Mali : Moscou perçoit une manœuvre occidentale derrière les attaques
L’Africa Corps a officiellement confirmé le lundi 27 avril son retrait, conjointement avec l’armée malienne, de la ville stratégique de Kati. Cette annonce, relayée via une communication sur Telegram, souligne un mouvement important près de la capitale, Bamako. Kati, située à une vingtaine de kilomètres de la métropole malienne, représente bien plus qu’une simple localité : elle abrite le principal camp militaire du pays et est devenue le cœur décisionnel du pouvoir depuis l’arrivée au pouvoir de la junte d’Assimi Goïta en 2021.
Selon le quotidien Vedomosti, l’Africa Corps est une « formation paramilitaire mise en place par le ministère de la Défense russe pour opérer sur le continent africain ». Créée en 2023, cette entité a pour mission de succéder aux diverses sociétés militaires privées actives en Afrique, une allusion claire au célèbre Groupe Wagner, bien que non explicitement nommé par le média moscovite.
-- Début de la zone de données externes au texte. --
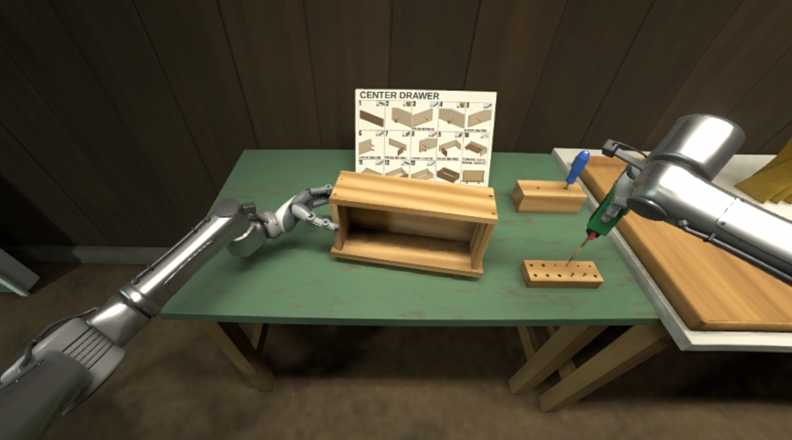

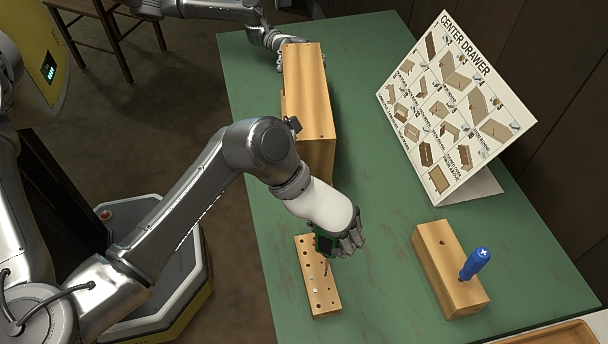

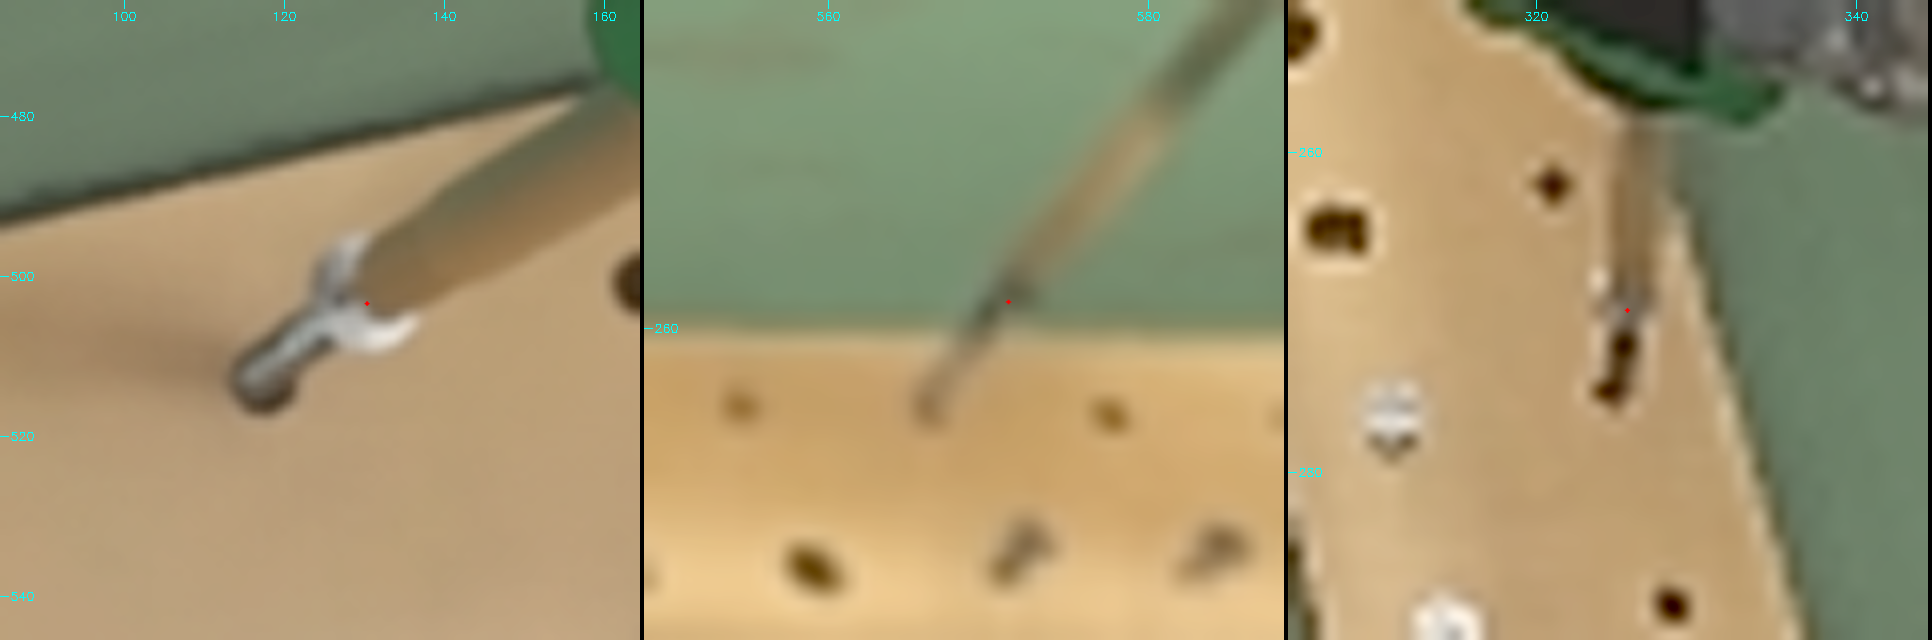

Le Groupe Wagner avait précédemment collaboré avec le régime militaire malien, apportant son soutien dans la lutte contre le terrorisme et la stabilisation de la sécurité nationale. Ce partenariat s’était intensifié suite au départ des forces françaises du Mali. Après le décès d’Evgueni Prigojine, fondateur du Groupe Wagner, en août 2023, l’Africa Corps avait repris les opérations de son prédécesseur.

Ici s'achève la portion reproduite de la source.